Qualche giorno fa mi sono recata in visita alla Galleria Borghese a Roma.
Vi ero già stata precedentemente ma questa volta ci sono riandata per ammirare la mostra dedicata a Pieter Paul Rubens dal titolo accattivante “Il tocco di Pigmalione – Rubens e la scultura romana” a cura di Francesca Cappelletti e Lucia Simulato. La mostra si avvale di 50 opere eseguite dall’artista proveniente da importanti musei del mondo tra cui: il Prado, la National Gallery, il Louvre, solo per citarne alcuni.
Raccontare le opere è forse pleonastico, dal momento che esse ormai sono conosciutissime e, pertanto, sono diventate icone; ma vale la pena avvicinarsi ad esse per apprezzarne di persona tutto il bello che nessuna critica può più o meno avallare, visto che le sensazioni e le emozioni che ognuno prova in determinate circostanze sono assolutamente personali.
Perché “il tocco di Pigmalione”? Questo è interessante capirlo.

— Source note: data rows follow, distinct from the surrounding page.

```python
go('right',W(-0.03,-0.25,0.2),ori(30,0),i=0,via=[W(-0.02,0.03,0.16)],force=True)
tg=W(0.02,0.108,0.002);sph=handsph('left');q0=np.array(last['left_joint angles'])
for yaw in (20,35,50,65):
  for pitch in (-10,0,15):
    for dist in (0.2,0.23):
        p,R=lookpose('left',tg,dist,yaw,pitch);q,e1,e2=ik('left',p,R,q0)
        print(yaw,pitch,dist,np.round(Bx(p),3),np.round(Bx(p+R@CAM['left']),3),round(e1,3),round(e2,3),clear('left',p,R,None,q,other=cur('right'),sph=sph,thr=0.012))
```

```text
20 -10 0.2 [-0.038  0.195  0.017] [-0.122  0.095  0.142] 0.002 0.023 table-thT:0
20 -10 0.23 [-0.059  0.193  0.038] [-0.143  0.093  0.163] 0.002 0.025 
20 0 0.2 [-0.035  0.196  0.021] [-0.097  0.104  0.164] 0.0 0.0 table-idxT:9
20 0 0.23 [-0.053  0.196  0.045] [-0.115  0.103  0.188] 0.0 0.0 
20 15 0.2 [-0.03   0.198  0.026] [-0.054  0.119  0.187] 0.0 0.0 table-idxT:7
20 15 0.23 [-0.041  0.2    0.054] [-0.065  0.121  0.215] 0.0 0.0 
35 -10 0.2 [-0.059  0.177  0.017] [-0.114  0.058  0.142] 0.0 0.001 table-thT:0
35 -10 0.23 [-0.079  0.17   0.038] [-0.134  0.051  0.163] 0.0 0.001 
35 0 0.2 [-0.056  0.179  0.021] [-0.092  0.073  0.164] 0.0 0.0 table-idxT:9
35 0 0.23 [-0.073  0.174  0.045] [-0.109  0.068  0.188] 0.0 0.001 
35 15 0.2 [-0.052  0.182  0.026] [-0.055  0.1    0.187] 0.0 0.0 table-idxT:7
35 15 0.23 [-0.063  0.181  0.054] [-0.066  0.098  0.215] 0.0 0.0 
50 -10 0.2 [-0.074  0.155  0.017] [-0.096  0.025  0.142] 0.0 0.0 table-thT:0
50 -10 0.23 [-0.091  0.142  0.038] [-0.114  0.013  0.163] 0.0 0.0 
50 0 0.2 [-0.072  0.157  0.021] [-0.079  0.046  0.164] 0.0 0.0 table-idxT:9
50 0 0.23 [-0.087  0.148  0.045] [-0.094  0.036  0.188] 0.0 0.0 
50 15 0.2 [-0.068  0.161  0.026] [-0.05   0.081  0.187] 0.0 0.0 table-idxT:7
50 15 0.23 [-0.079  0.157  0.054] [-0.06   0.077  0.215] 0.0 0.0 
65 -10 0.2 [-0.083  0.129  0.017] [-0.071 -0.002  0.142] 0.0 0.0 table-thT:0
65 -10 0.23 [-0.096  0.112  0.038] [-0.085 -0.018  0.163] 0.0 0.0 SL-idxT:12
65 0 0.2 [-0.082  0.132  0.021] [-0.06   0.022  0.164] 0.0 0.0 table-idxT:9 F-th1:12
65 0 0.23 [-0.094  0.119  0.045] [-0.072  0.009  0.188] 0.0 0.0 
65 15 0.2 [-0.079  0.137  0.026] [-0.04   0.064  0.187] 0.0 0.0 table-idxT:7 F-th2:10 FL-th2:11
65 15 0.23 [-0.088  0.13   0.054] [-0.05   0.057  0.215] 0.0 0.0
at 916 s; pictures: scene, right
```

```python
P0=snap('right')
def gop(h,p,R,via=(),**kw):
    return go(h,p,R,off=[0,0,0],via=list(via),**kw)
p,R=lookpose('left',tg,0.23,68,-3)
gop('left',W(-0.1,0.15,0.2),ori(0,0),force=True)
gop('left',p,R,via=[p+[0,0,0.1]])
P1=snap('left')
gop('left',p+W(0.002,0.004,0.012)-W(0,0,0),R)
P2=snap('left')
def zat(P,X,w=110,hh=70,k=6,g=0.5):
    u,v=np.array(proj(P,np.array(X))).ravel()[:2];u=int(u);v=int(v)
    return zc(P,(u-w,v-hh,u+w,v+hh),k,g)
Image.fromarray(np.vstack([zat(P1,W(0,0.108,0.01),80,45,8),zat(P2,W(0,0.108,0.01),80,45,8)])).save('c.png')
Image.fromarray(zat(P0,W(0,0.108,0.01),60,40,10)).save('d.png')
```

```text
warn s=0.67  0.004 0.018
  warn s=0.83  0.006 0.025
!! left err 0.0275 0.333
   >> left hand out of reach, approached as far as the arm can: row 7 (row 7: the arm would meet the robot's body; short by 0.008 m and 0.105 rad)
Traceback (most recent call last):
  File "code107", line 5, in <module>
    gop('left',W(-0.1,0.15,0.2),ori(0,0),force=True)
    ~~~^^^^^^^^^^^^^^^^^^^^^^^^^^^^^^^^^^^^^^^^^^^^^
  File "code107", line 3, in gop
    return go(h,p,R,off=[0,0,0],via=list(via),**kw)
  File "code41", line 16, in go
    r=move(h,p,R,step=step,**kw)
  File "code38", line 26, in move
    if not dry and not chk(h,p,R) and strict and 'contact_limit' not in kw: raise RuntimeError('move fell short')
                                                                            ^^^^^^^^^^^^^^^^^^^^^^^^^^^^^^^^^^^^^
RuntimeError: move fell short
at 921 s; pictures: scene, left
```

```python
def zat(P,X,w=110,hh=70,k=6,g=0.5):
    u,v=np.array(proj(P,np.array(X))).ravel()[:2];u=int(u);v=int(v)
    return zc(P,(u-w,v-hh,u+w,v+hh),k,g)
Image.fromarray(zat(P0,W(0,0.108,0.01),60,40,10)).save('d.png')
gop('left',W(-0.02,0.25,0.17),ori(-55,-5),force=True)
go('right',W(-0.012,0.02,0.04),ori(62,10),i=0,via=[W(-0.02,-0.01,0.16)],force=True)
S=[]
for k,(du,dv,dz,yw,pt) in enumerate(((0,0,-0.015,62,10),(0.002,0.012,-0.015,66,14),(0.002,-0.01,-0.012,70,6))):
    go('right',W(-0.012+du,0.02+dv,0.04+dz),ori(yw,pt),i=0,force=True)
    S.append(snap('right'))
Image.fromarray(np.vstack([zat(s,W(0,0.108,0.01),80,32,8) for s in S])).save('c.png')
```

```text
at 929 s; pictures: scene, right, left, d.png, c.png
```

Pigmalione era uno scultore che disdegnava l’amore. La dea Afrodite, per punirlo, lo fece innamorare di una statua che, ovviamente, non poteva corrisponderlo; finché dopo le varie richieste da parte dell’interessato la dea, commossa, trasformò la statua in una donna in carne ed ossa.
Al cospetto delle opere di Rubens si corre il rischio di innamorarsene vista la bellezza e la umanizzazione delle stesse ma noi italiani, senza presunzione alcuna, non possiamo incorrere in questo tipo di pericolo in quanto siamo abituati a convivere con le meraviglie dei nostri grandi autori. Il nostro gusto si è affinato, siamo sì condizionati dalla “Grande Bellezza” ma allenati a simili emozioni quindi resistiamo a qualsivoglia paragone. La Galleria Borghese era la dimora di rappresentanza di Scipione Cappelletti Borghese, cardinale nonché collezionisti di opere d’arte, uomo di grande potere visto che si permetteva di commissionare opere ai più grandi artisti dell’epoca; pertanto, dobbiamo anche a Lui al suo “abuso di potere” se oggi possediamo opere artistiche dichiarate patrimonio dell’umanità. Lo scopo primario della mia visita era quello di soffermarmi maggiormente ad ammirare le opere di Rubens e così è stato. Opere splendide che rilasciano davvero le atmosfere di epoche passate come il Rinascimento e soprattutto le allusioni ottiche teatrali tipiche del Barocco sia nei dipinti sia nella statuaria.
Rubens pittore fiammingo precursore dell’arte barocca, la sua produzione artistica è legata alle corti europee dalle quali fu convocato per la sua fama di artista noto per la sensibilità emanata dai suoi corpi e dalla pienezza delle sue figure. In particolare egli fu convocato dai Gonzaga quale artista di Corte ove rimase per quasi tutto il soggiorno italiano che durò circa otto anni; nel frattempo egli poté osservare le opere di Michelangelo, Raffaello, Tiziano, Caravaggio e trovarne ispirazione a complemento delle sue intuizioni barocche già presenti nelle sue opere.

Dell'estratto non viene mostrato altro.